I wonder if any of the teachers complaining actually even know the current role of a teacher or school. If you haven't done any professional development in education in the past 10 years, I doubt that you even have a clue what it is a teacher's role is.

We are no longer the center for knowledge transference. If all you do is try to fill heads with knowledge, then you aren't even doing your job. You are not preparing students for jobs today or even when you were in school. You are preparing them for a future which most of the hammer nail teachers will never know how to adjust to anyway.

Though I too hate the Thai system of no notice for events and then forced to crash 3 weeks of lessons in 1 week, what is so bad about students building social, physical and other skills?

UGH​!

I am relatively well educated but i have no idea what you are on about!coffee1.gif

I think I could "read between the lines".:The transference might include the redirection to a substitute, usually a therapist, of emotions that were originally felt in childhood and refer to analyses of a transference neurosis.
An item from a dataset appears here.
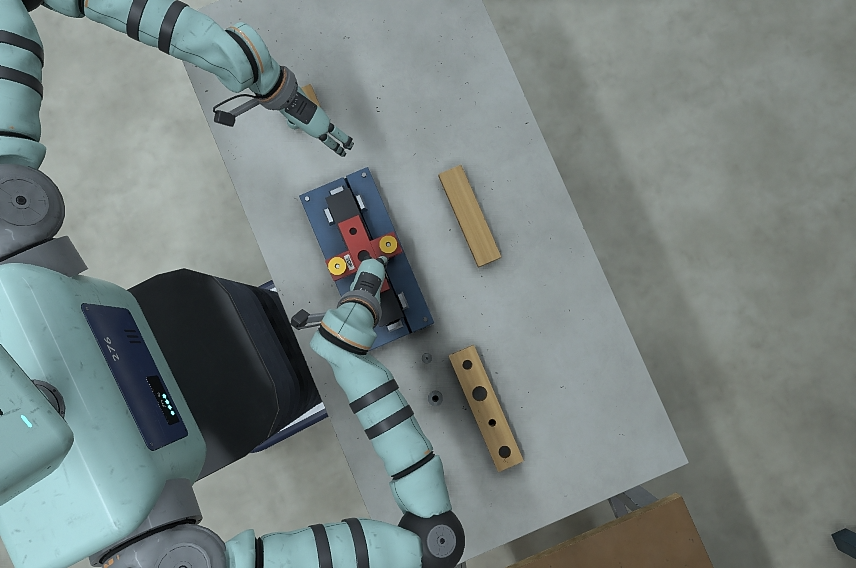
That doesn't really fill the heads with educational knowledge, but increases the population. Got it? coffee1.gif

Yet again you have misquoted and not attributed the source!

https://quizlet.com/132948246/unit-1213-notecards-flash-cards/

Posted

I agree. Education is a joke in Thailand. It seems everyone is in on it it except the foolish "green" foreign teachers. What to me is the saddest thing is when you see young kids at the start of high school beginning to develop this truly cynical sickness they have.